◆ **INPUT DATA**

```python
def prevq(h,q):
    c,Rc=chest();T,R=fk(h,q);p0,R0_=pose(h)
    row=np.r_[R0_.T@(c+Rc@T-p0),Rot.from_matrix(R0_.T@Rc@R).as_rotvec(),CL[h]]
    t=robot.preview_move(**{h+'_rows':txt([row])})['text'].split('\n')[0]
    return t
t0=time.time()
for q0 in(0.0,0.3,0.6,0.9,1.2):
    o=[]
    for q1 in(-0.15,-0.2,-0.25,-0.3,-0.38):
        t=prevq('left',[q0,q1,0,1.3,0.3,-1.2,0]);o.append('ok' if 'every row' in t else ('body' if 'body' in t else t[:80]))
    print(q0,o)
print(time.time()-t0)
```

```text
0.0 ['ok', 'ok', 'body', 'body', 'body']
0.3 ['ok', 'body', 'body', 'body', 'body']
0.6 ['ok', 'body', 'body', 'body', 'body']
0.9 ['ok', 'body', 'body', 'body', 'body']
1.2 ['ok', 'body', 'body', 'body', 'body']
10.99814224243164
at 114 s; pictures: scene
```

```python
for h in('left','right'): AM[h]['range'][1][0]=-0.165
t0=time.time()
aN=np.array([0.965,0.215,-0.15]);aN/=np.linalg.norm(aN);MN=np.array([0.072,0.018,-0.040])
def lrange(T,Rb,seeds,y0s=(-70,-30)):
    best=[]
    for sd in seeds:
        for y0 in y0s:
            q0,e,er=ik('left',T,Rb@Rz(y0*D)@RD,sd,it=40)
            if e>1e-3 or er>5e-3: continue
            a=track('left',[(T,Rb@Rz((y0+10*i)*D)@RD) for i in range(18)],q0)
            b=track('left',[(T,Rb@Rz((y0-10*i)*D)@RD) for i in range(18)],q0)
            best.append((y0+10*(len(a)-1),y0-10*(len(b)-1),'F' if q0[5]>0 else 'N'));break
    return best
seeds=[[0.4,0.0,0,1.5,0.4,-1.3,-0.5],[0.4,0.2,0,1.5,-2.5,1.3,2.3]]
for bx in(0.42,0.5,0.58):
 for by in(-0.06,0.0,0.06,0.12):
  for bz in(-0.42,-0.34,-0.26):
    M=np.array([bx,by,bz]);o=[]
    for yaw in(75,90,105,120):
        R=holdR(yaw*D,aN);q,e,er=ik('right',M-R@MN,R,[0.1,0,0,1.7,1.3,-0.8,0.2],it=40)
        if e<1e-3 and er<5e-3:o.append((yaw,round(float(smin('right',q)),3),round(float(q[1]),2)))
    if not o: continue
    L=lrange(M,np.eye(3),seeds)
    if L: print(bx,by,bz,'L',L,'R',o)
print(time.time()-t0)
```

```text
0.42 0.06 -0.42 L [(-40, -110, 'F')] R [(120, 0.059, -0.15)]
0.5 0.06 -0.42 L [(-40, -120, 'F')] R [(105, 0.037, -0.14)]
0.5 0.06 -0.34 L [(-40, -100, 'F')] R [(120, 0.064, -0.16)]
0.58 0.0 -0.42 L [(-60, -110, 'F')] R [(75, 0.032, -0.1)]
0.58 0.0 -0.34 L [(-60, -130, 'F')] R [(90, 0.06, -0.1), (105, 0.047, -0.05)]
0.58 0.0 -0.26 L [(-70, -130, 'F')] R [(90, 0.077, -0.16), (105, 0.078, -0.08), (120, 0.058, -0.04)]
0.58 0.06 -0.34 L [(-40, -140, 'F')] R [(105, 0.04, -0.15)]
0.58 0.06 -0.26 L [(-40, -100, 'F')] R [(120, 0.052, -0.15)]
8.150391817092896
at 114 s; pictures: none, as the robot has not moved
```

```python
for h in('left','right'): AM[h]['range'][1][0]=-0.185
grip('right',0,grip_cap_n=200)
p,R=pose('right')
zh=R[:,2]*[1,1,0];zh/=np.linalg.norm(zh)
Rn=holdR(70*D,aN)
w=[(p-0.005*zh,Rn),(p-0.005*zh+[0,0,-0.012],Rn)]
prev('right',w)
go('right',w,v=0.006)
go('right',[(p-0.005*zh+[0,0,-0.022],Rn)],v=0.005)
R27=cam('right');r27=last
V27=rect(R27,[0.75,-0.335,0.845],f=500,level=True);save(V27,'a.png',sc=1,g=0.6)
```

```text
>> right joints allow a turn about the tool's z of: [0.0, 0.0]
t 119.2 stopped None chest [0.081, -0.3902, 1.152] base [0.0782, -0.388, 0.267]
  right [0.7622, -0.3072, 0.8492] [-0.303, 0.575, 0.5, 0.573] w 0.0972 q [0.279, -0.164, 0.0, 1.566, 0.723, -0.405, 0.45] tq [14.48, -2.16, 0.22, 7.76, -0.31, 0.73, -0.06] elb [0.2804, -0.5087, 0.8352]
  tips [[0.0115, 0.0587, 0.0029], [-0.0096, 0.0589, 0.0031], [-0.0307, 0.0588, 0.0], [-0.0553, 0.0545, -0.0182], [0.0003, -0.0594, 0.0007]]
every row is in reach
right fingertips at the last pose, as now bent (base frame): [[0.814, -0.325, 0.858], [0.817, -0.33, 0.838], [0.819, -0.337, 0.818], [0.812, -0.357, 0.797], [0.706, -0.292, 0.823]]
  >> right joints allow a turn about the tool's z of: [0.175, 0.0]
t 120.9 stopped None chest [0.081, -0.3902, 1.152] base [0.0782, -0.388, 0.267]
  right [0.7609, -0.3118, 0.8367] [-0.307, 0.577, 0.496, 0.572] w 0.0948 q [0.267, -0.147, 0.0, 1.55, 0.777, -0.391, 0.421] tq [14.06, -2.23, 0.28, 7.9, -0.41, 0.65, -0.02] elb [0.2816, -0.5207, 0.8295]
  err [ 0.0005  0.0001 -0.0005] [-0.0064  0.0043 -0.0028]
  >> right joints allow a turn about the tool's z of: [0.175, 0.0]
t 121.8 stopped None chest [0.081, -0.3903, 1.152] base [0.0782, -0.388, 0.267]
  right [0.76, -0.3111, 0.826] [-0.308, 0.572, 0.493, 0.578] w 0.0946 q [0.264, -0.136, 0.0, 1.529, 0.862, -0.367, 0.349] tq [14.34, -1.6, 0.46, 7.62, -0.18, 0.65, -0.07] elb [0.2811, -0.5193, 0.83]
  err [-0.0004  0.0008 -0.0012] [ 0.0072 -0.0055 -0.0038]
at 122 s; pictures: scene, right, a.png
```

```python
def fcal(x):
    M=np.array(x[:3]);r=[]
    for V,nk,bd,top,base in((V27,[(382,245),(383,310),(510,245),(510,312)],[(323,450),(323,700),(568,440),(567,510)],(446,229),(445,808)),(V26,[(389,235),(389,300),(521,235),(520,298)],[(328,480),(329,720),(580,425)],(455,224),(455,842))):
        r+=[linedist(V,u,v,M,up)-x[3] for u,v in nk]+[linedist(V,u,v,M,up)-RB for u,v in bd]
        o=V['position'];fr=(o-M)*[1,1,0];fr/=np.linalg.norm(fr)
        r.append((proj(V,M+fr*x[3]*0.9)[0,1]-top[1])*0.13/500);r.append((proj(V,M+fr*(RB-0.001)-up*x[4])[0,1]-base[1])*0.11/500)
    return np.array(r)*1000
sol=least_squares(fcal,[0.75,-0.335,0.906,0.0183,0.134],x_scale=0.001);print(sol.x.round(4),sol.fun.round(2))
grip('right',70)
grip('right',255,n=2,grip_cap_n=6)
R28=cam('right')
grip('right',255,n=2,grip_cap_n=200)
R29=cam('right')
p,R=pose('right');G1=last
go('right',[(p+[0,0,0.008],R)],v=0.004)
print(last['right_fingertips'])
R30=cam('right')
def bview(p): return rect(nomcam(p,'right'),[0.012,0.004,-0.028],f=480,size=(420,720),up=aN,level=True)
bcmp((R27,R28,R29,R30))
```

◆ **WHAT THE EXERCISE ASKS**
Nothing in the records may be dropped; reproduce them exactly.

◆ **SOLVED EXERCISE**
```python
def prevq(h,q):
    c,Rc=chest();T,R=fk(h,q);p0,R0_=pose(h)
    row=np.r_[R0_.T@(c+Rc@T-p0),Rot.from_matrix(R0_.T@Rc@R).as_rotvec(),CL[h]]
    t=robot.preview_move(**{h+'_rows':txt([row])})['text'].split('\n')[0]
    return t
t0=time.time()
for q0 in(0.0,0.3,0.6,0.9,1.2):
    o=[]
    for q1 in(-0.15,-0.2,-0.25,-0.3,-0.38):
        t=prevq('left',[q0,q1,0,1.3,0.3,-1.2,0]);o.append('ok' if 'every row' in t else ('body' if 'body' in t else t[:80]))
    print(q0,o)
print(time.time()-t0)
```

```text
0.0 ['ok', 'ok', 'body', 'body', 'body']
0.3 ['ok', 'body', 'body', 'body', 'body']
0.6 ['ok', 'body', 'body', 'body', 'body']
0.9 ['ok', 'body', 'body', 'body', 'body']
1.2 ['ok', 'body', 'body', 'body', 'body']
10.99814224243164
at 114 s; pictures: scene
```

```python
for h in('left','right'): AM[h]['range'][1][0]=-0.165
t0=time.time()
aN=np.array([0.965,0.215,-0.15]);aN/=np.linalg.norm(aN);MN=np.array([0.072,0.018,-0.040])
def lrange(T,Rb,seeds,y0s=(-70,-30)):
    best=[]
    for sd in seeds:
        for y0 in y0s:
            q0,e,er=ik('left',T,Rb@Rz(y0*D)@RD,sd,it=40)
            if e>1e-3 or er>5e-3: continue
            a=track('left',[(T,Rb@Rz((y0+10*i)*D)@RD) for i in range(18)],q0)
            b=track('left',[(T,Rb@Rz((y0-10*i)*D)@RD) for i in range(18)],q0)
            best.append((y0+10*(len(a)-1),y0-10*(len(b)-1),'F' if q0[5]>0 else 'N'));break
    return best
seeds=[[0.4,0.0,0,1.5,0.4,-1.3,-0.5],[0.4,0.2,0,1.5,-2.5,1.3,2.3]]
for bx in(0.42,0.5,0.58):
 for by in(-0.06,0.0,0.06,0.12):
  for bz in(-0.42,-0.34,-0.26):
    M=np.array([bx,by,bz]);o=[]
    for yaw in(75,90,105,120):
        R=holdR(yaw*D,aN);q,e,er=ik('right',M-R@MN,R,[0.1,0,0,1.7,1.3,-0.8,0.2],it=40)
        if e<1e-3 and er<5e-3:o.append((yaw,round(float(smin('right',q)),3),round(float(q[1]),2)))
    if not o: continue
    L=lrange(M,np.eye(3),seeds)
    if L: print(bx,by,bz,'L',L,'R',o)
print(time.time()-t0)
```

```text
0.42 0.06 -0.42 L [(-40, -110, 'F')] R [(120, 0.059, -0.15)]
0.5 0.06 -0.42 L [(-40, -120, 'F')] R [(105, 0.037, -0.14)]
0.5 0.06 -0.34 L [(-40, -100, 'F')] R [(120, 0.064, -0.16)]
0.58 0.0 -0.42 L [(-60, -110, 'F')] R [(75, 0.032, -0.1)]
0.58 0.0 -0.34 L [(-60, -130, 'F')] R [(90, 0.06, -0.1), (105, 0.047, -0.05)]
0.58 0.0 -0.26 L [(-70, -130, 'F')] R [(90, 0.077, -0.16), (105, 0.078, -0.08), (120, 0.058, -0.04)]
0.58 0.06 -0.34 L [(-40, -140, 'F')] R [(105, 0.04, -0.15)]
0.58 0.06 -0.26 L [(-40, -100, 'F')] R [(120, 0.052, -0.15)]
8.150391817092896
at 114 s; pictures: none, as the robot has not moved
```

```python
for h in('left','right'): AM[h]['range'][1][0]=-0.185
grip('right',0,grip_cap_n=200)
p,R=pose('right')
zh=R[:,2]*[1,1,0];zh/=np.linalg.norm(zh)
Rn=holdR(70*D,aN)
w=[(p-0.005*zh,Rn),(p-0.005*zh+[0,0,-0.012],Rn)]
prev('right',w)
go('right',w,v=0.006)
go('right',[(p-0.005*zh+[0,0,-0.022],Rn)],v=0.005)
R27=cam('right');r27=last
V27=rect(R27,[0.75,-0.335,0.845],f=500,level=True);save(V27,'a.png',sc=1,g=0.6)
```

```text
>> right joints allow a turn about the tool's z of: [0.0, 0.0]
t 119.2 stopped None chest [0.081, -0.3902, 1.152] base [0.0782, -0.388, 0.267]
  right [0.7622, -0.3072, 0.8492] [-0.303, 0.575, 0.5, 0.573] w 0.0972 q [0.279, -0.164, 0.0, 1.566, 0.723, -0.405, 0.45] tq [14.48, -2.16, 0.22, 7.76, -0.31, 0.73, -0.06] elb [0.2804, -0.5087, 0.8352]
  tips [[0.0115, 0.0587, 0.0029], [-0.0096, 0.0589, 0.0031], [-0.0307, 0.0588, 0.0], [-0.0553, 0.0545, -0.0182], [0.0003, -0.0594, 0.0007]]
every row is in reach
right fingertips at the last pose, as now bent (base frame): [[0.814, -0.325, 0.858], [0.817, -0.33, 0.838], [0.819, -0.337, 0.818], [0.812, -0.357, 0.797], [0.706, -0.292, 0.823]]
  >> right joints allow a turn about the tool's z of: [0.175, 0.0]
t 120.9 stopped None chest [0.081, -0.3902, 1.152] base [0.0782, -0.388, 0.267]
  right [0.7609, -0.3118, 0.8367] [-0.307, 0.577, 0.496, 0.572] w 0.0948 q [0.267, -0.147, 0.0, 1.55, 0.777, -0.391, 0.421] tq [14.06, -2.23, 0.28, 7.9, -0.41, 0.65, -0.02] elb [0.2816, -0.5207, 0.8295]
  err [ 0.0005  0.0001 -0.0005] [-0.0064  0.0043 -0.0028]
  >> right joints allow a turn about the tool's z of: [0.175, 0.0]
t 121.8 stopped None chest [0.081, -0.3903, 1.152] base [0.0782, -0.388, 0.267]
  right [0.76, -0.3111, 0.826] [-0.308, 0.572, 0.493, 0.578] w 0.0946 q [0.264, -0.136, 0.0, 1.529, 0.862, -0.367, 0.349] tq [14.34, -1.6, 0.46, 7.62, -0.18, 0.65, -0.07] elb [0.2811, -0.5193, 0.83]
  err [-0.0004  0.0008 -0.0012] [ 0.0072 -0.0055 -0.0038]
at 122 s; pictures: scene, right, a.png
```

```python
def fcal(x):
    M=np.array(x[:3]);r=[]
    for V,nk,bd,top,base in((V27,[(382,245),(383,310),(510,245),(510,312)],[(323,450),(323,700),(568,440),(567,510)],(446,229),(445,808)),(V26,[(389,235),(389,300),(521,235),(520,298)],[(328,480),(329,720),(580,425)],(455,224),(455,842))):
        r+=[linedist(V,u,v,M,up)-x[3] for u,v in nk]+[linedist(V,u,v,M,up)-RB for u,v in bd]
        o=V['position'];fr=(o-M)*[1,1,0];fr/=np.linalg.norm(fr)
        r.append((proj(V,M+fr*x[3]*0.9)[0,1]-top[1])*0.13/500);r.append((proj(V,M+fr*(RB-0.001)-up*x[4])[0,1]-base[1])*0.11/500)
    return np.array(r)*1000
sol=least_squares(fcal,[0.75,-0.335,0.906,0.0183,0.134],x_scale=0.001);print(sol.x.round(4),sol.fun.round(2))
grip('right',70)
grip('right',255,n=2,grip_cap_n=6)
R28=cam('right')
grip('right',255,n=2,grip_cap_n=200)
R29=cam('right')
p,R=pose('right');G1=last
go('right',[(p+[0,0,0.008],R)],v=0.004)
print(last['right_fingertips'])
R30=cam('right')
def bview(p): return rect(nomcam(p,'right'),[0.012,0.004,-0.028],f=480,size=(420,720),up=aN,level=True)
bcmp((R27,R28,R29,R30))
```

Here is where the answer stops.